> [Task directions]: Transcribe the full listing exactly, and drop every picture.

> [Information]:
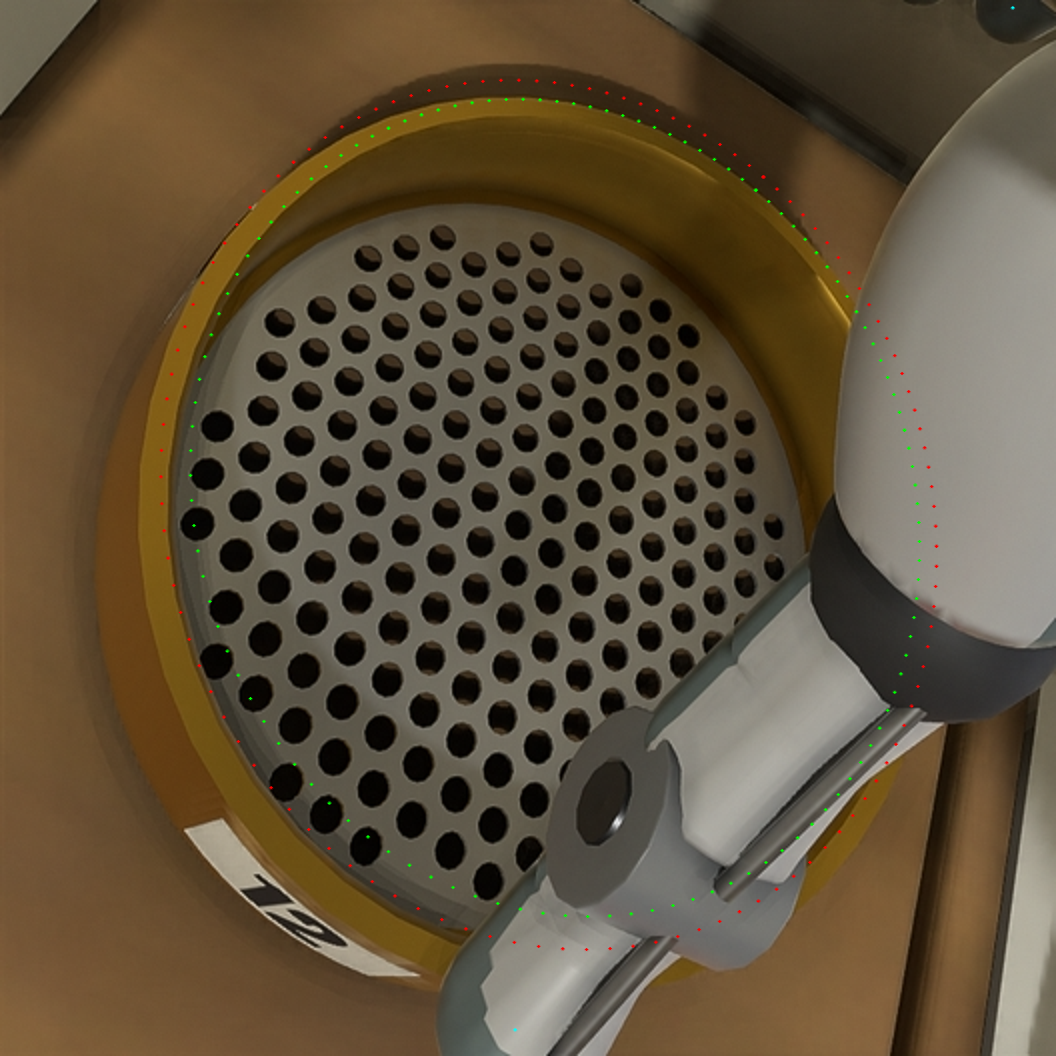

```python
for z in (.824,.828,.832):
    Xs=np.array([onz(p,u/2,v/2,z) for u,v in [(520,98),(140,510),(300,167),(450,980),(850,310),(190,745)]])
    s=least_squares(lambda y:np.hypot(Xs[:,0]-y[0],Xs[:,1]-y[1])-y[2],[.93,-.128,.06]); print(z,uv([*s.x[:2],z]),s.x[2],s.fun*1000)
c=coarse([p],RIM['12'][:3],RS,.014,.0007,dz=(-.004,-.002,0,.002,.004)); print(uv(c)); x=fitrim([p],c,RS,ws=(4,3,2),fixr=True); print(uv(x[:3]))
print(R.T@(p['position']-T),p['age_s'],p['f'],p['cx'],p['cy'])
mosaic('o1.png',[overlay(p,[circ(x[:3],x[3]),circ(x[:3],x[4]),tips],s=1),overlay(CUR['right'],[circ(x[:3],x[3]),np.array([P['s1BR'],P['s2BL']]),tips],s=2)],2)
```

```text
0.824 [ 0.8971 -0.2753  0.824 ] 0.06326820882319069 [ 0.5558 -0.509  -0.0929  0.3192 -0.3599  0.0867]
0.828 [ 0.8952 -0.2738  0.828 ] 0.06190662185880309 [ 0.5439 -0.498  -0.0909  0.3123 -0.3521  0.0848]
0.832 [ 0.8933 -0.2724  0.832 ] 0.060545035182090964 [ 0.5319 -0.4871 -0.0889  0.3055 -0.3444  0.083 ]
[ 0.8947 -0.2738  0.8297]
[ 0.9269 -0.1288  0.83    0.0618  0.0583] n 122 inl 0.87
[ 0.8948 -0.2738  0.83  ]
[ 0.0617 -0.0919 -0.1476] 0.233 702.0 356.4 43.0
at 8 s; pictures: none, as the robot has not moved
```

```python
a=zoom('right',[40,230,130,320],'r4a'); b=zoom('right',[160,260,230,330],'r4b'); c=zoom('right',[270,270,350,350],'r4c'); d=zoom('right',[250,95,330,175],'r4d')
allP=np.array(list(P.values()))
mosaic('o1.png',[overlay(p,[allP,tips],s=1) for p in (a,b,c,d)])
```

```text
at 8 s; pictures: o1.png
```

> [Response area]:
```python
for z in (.824,.828,.832):
    Xs=np.array([onz(p,u/2,v/2,z) for u,v in [(520,98),(140,510),(300,167),(450,980),(850,310),(190,745)]])
    s=least_squares(lambda y:np.hypot(Xs[:,0]-y[0],Xs[:,1]-y[1])-y[2],[.93,-.128,.06]); print(z,uv([*s.x[:2],z]),s.x[2],s.fun*1000)
c=coarse([p],RIM['12'][:3],RS,.014,.0007,dz=(-.004,-.002,0,.002,.004)); print(uv(c)); x=fitrim([p],c,RS,ws=(4,3,2),fixr=True); print(uv(x[:3]))
print(R.T@(p['position']-T),p['age_s'],p['f'],p['cx'],p['cy'])
mosaic('o1.png',[overlay(p,[circ(x[:3],x[3]),circ(x[:3],x[4]),tips],s=1),overlay(CUR['right'],[circ(x[:3],x[3]),np.array([P['s1BR'],P['s2BL']]),tips],s=2)],2)
```

```text
0.824 [ 0.8971 -0.2753  0.824 ] 0.06326820882319069 [ 0.5558 -0.509  -0.0929  0.3192 -0.3599  0.0867]
0.828 [ 0.8952 -0.2738  0.828 ] 0.06190662185880309 [ 0.5439 -0.498  -0.0909  0.3123 -0.3521  0.0848]
0.832 [ 0.8933 -0.2724  0.832 ] 0.060545035182090964 [ 0.5319 -0.4871 -0.0889  0.3055 -0.3444  0.083 ]
[ 0.8947 -0.2738  0.8297]
[ 0.9269 -0.1288  0.83    0.0618  0.0583] n 122 inl 0.87
[ 0.8948 -0.2738  0.83  ]
[ 0.0617 -0.0919 -0.1476] 0.233 702.0 356.4 43.0
at 8 s; pictures: none, as the robot has not moved
```

```python
a=zoom('right',[40,230,130,320],'r4a'); b=zoom('right',[160,260,230,330],'r4b'); c=zoom('right',[270,270,350,350],'r4c'); d=zoom('right',[250,95,330,175],'r4d')
allP=np.array(list(P.values()))
mosaic('o1.png',[overlay(p,[allP,tips],s=1) for p in (a,b,c,d)])
```

```text
at 8 s; pictures: o1.png
```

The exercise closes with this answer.